The news that The Charity Commission has launched an investigation into the National Bullying Helpline (NBH) after more than 160 complaints about its activities, once again raises the vexed question for some journalists of why they didn’t subject the group to much greater scrutiny when it first hit the headlines last Sunday morning.
Don’t get me wrong. I have no particular axe to grind against the journalistic profession. I quite like a lot of journalists, greatly respect what they do and think they often get a raw deal from the public and sometimes the PR profession. However the conduct of some members of the press and media on this story has been frankly shoddy at best and, to take a less charitable view, deliberately circumspect.
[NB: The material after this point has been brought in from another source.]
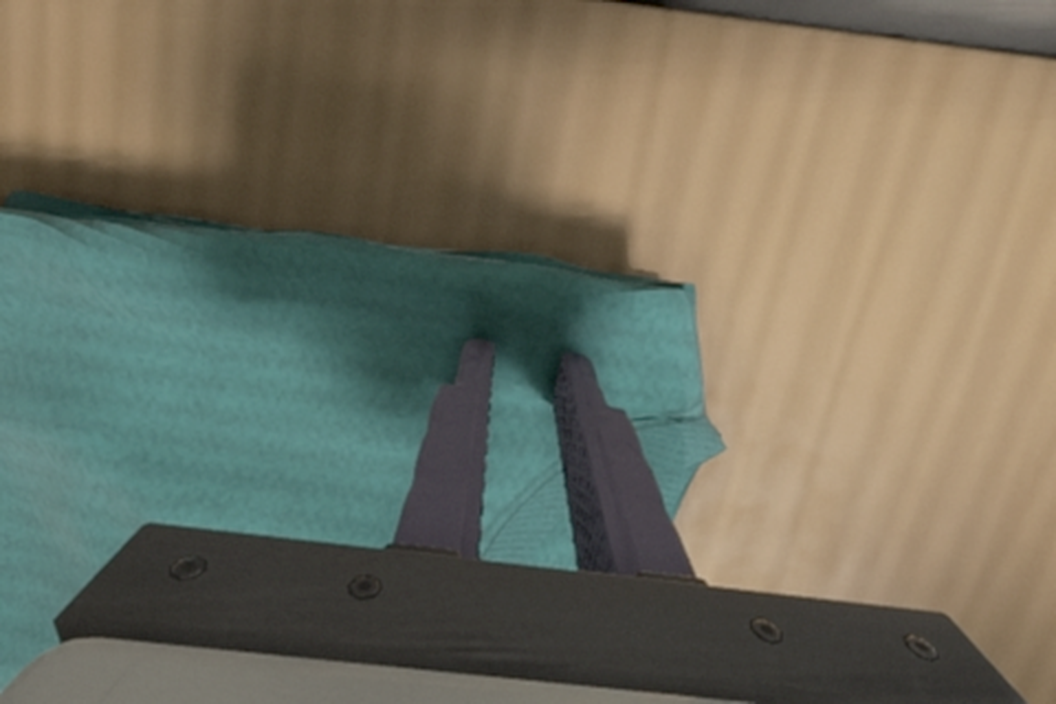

Having taken soundings from people with various political views who witnessed the story breaking last weekend, it’s clear that there was something not quite on the level about the NBH. Alarm bells should have rung for journalists. Even the most basic Googling and background research should have made them tread more carefully before reporting, almost uncritically, the organisation’s allegations.
Early this morning, the BBC’s Today programme dragged its political correspondent Carole Walker into the studio to breathlessly report the latest news that The Charity Commission had taken the decision to prevent the NBH from transmitting or disclosing information, including details about the nature and source of the confidential calls it has received, without the commission’s permission. Did she have anything to say about how and why her colleagues and associates failed to do a better job in investigating the NBH’s activities? Not a word.
Should the latest developments in this story come as such a surprise? I don’t think so. Journalists have a case to answer on this. I look forward to seeing the media run a news story very soon on why it displayed such a lack of scrutiny over the National Bullying Helpline.